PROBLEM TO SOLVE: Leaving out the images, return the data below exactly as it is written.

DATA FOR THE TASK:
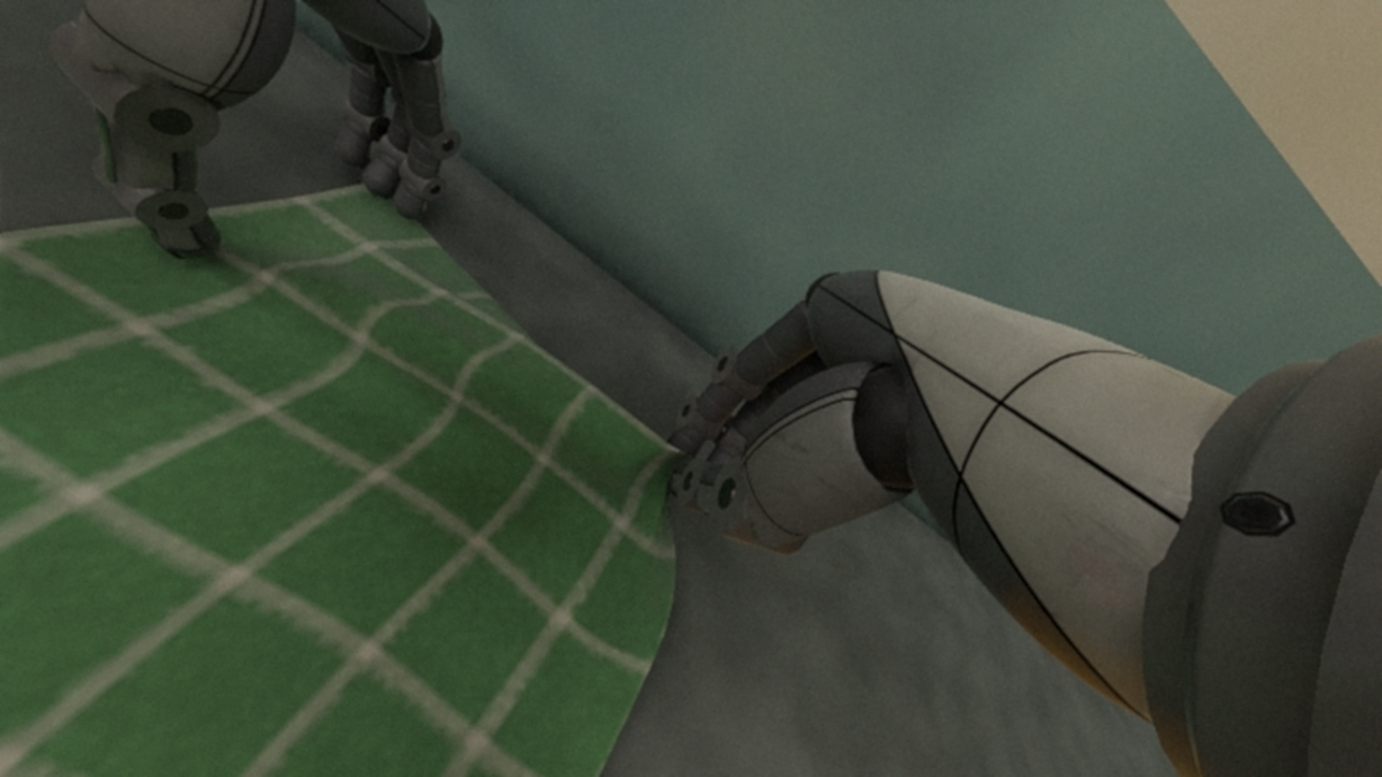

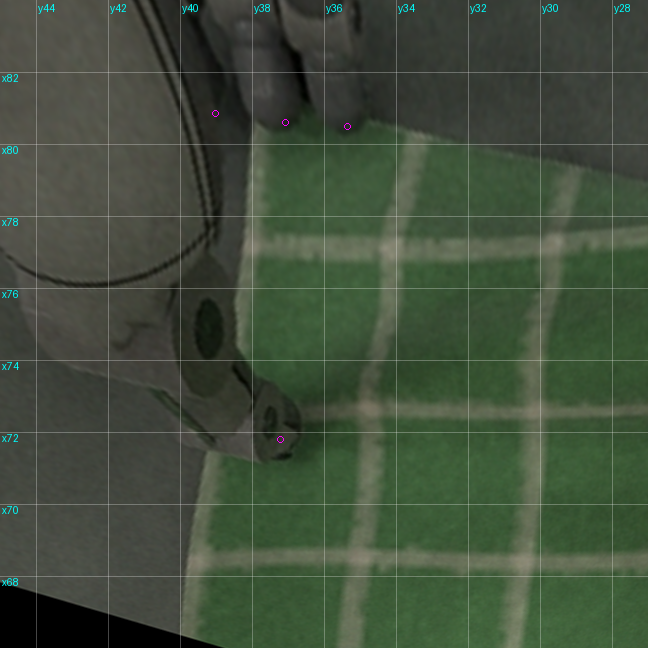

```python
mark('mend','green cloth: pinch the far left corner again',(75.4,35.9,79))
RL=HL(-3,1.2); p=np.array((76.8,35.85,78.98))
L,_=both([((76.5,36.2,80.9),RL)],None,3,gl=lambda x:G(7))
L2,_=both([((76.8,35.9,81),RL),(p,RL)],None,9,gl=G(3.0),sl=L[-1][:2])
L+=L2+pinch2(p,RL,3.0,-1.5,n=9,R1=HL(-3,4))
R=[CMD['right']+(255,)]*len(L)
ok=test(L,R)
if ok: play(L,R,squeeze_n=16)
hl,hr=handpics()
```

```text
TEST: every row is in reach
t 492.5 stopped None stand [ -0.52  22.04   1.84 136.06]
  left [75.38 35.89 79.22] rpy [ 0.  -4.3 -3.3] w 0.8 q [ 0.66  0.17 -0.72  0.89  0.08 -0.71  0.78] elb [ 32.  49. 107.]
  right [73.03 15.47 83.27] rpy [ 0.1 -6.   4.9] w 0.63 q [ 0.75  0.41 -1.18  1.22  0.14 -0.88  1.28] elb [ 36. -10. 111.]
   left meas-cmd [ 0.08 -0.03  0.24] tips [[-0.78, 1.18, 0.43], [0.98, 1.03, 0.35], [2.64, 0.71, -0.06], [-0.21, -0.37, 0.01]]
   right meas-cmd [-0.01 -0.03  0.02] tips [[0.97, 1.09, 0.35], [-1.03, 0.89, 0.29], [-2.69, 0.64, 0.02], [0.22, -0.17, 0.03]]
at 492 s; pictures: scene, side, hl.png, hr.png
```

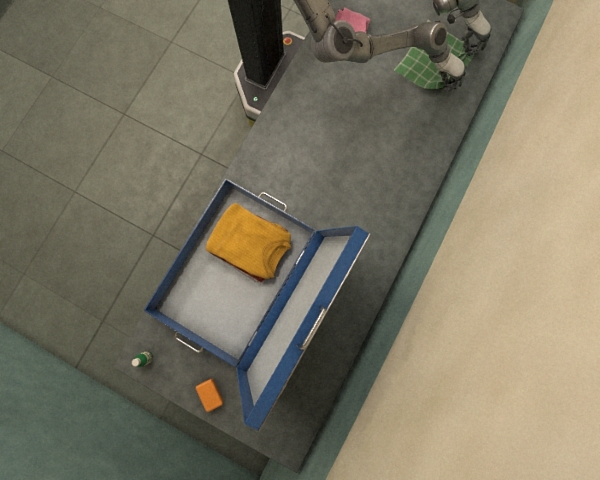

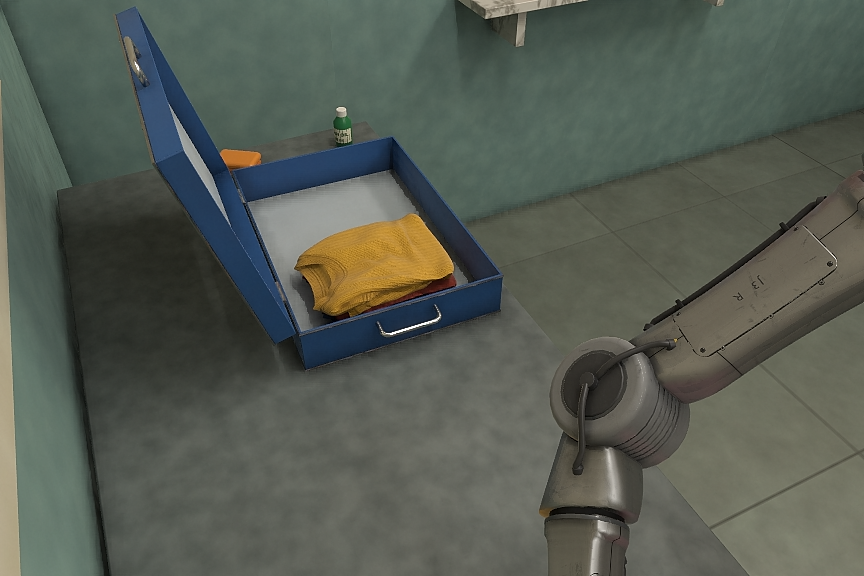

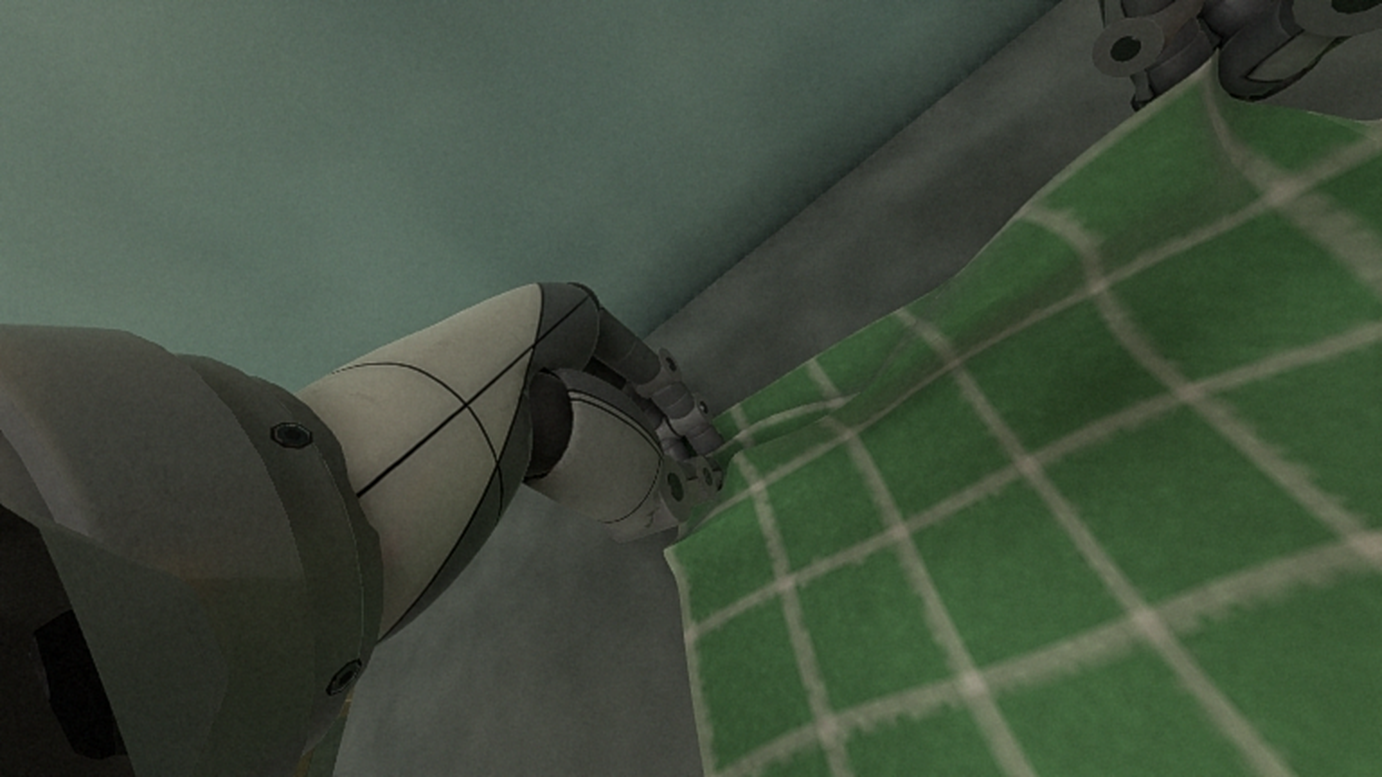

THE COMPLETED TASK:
```python
mark('mend','green cloth: pinch the far left corner again',(75.4,35.9,79))
RL=HL(-3,1.2); p=np.array((76.8,35.85,78.98))
L,_=both([((76.5,36.2,80.9),RL)],None,3,gl=lambda x:G(7))
L2,_=both([((76.8,35.9,81),RL),(p,RL)],None,9,gl=G(3.0),sl=L[-1][:2])
L+=L2+pinch2(p,RL,3.0,-1.5,n=9,R1=HL(-3,4))
R=[CMD['right']+(255,)]*len(L)
ok=test(L,R)
if ok: play(L,R,squeeze_n=16)
hl,hr=handpics()
```

```text
TEST: every row is in reach
t 492.5 stopped None stand [ -0.52  22.04   1.84 136.06]
  left [75.38 35.89 79.22] rpy [ 0.  -4.3 -3.3] w 0.8 q [ 0.66  0.17 -0.72  0.89  0.08 -0.71  0.78] elb [ 32.  49. 107.]
  right [73.03 15.47 83.27] rpy [ 0.1 -6.   4.9] w 0.63 q [ 0.75  0.41 -1.18  1.22  0.14 -0.88  1.28] elb [ 36. -10. 111.]
   left meas-cmd [ 0.08 -0.03  0.24] tips [[-0.78, 1.18, 0.43], [0.98, 1.03, 0.35], [2.64, 0.71, -0.06], [-0.21, -0.37, 0.01]]
   right meas-cmd [-0.01 -0.03  0.02] tips [[0.97, 1.09, 0.35], [-1.03, 0.89, 0.29], [-2.69, 0.64, 0.02], [0.22, -0.17, 0.03]]
at 492 s; pictures: scene, side, hl.png, hr.png
```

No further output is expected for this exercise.